Differential Geometry and Its Application - Exercise 2.1.12

Problem:

Find a patch for the catenoid obtained by revolving the catenary $y = \cosh(x)$ about the x-axis.

Solution:

$(u. \cosh u \cos v, \cosh u \sin v)$, $u \in (-\infty, +\infty)$, $v \in [-\pi, \pi]$.

We will show the patch is one-to-one by giving its inverse. Given a point $(x, y, z)$ on the catenoid, we know $u = x$, now we know $y = \cosh x \cos v$, so $v = \cos^{-1}(\frac{y}{\cosh x})$.

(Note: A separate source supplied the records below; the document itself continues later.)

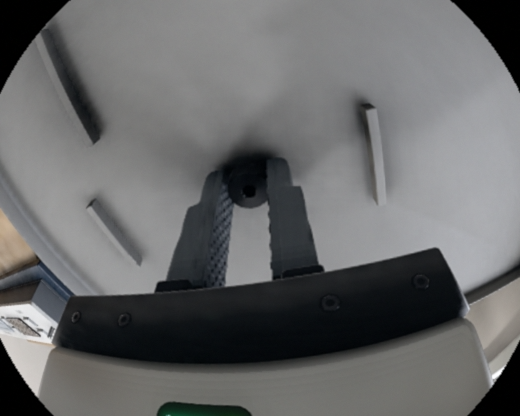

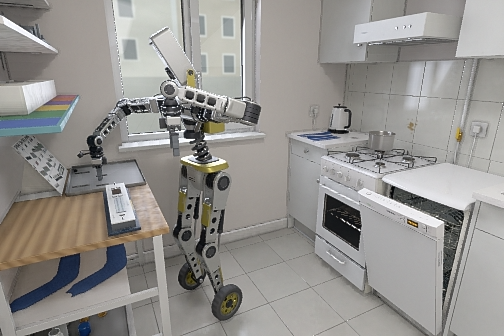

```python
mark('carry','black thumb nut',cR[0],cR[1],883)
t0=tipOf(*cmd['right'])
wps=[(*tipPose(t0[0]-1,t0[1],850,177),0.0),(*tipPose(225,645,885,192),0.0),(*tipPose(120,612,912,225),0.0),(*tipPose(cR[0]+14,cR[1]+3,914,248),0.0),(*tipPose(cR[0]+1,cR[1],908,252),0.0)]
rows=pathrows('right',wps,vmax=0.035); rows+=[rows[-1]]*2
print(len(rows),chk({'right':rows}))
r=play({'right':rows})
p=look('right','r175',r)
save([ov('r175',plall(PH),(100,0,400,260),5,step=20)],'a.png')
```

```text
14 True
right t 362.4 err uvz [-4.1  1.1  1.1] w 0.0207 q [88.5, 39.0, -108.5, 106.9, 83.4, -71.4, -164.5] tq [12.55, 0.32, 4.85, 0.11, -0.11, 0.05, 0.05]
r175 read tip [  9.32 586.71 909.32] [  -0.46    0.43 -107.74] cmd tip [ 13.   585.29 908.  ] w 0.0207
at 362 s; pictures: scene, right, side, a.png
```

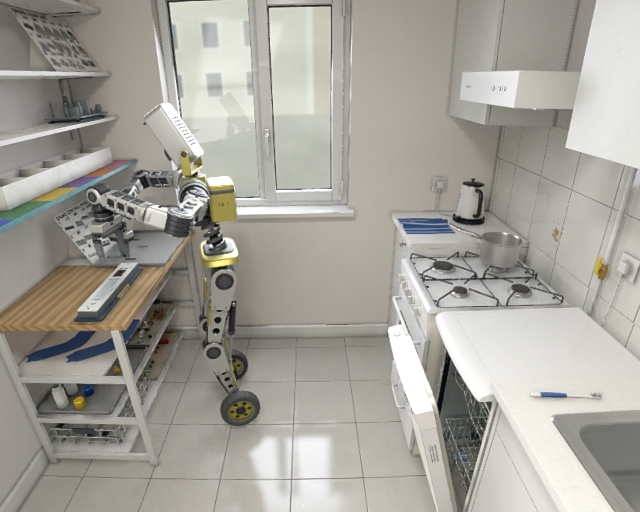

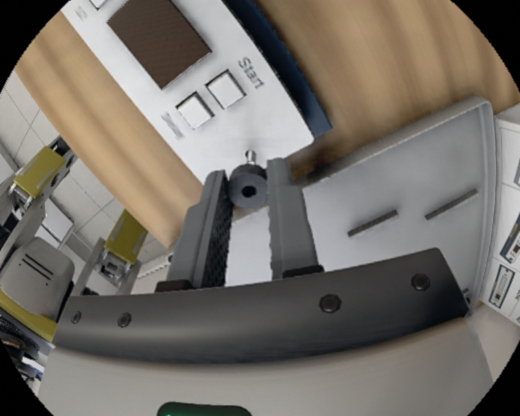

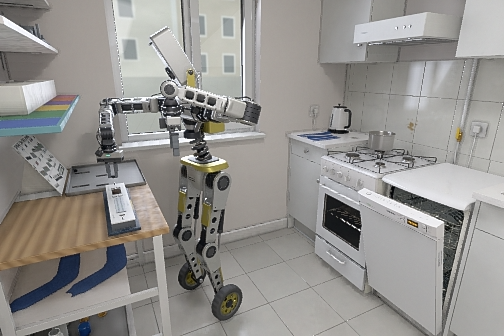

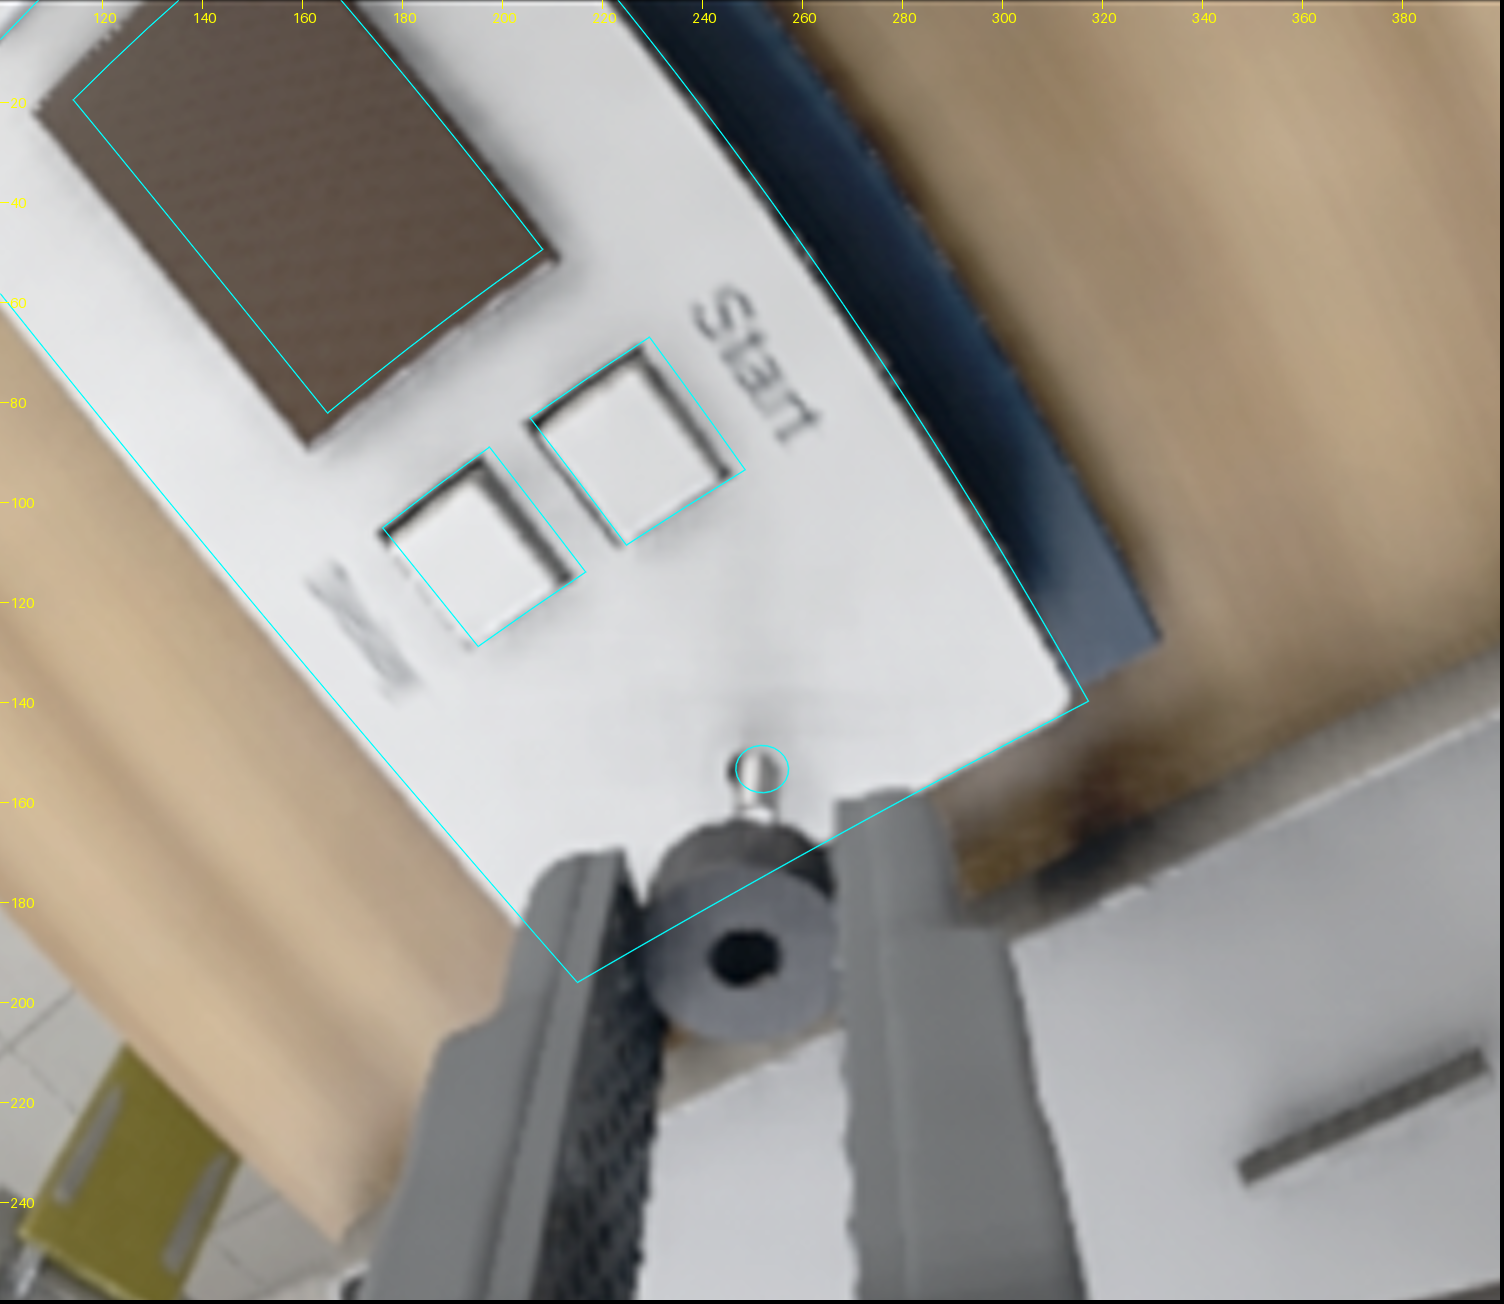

Next, we will show the patch is regular. We have

$x_u = (1, \sinh u \cos v, \sinh u \sin v)$
$x_v = (0, -\cosh u \sin v, \cosh u \cos v)$.t

$x_u \times x_v = \left|\begin{array}{ccc} i & j & k \\ 1 & \sinh u \cos v & \sinh u \sin v \\ 0 & -\cosh u \sin v & \cosh u \cos v \end{array}\right| = (\sinh u \cosh u \cos^2 v + \sinh u \cosh u \sin^2 v, -\cosh u \cos v, -\cosh u \sin v)$

Now $\cosh u$ is never 0, $\cos v$ and $\sin v$ is never simultaneously 0, so the vector is never zero, the patch is regular.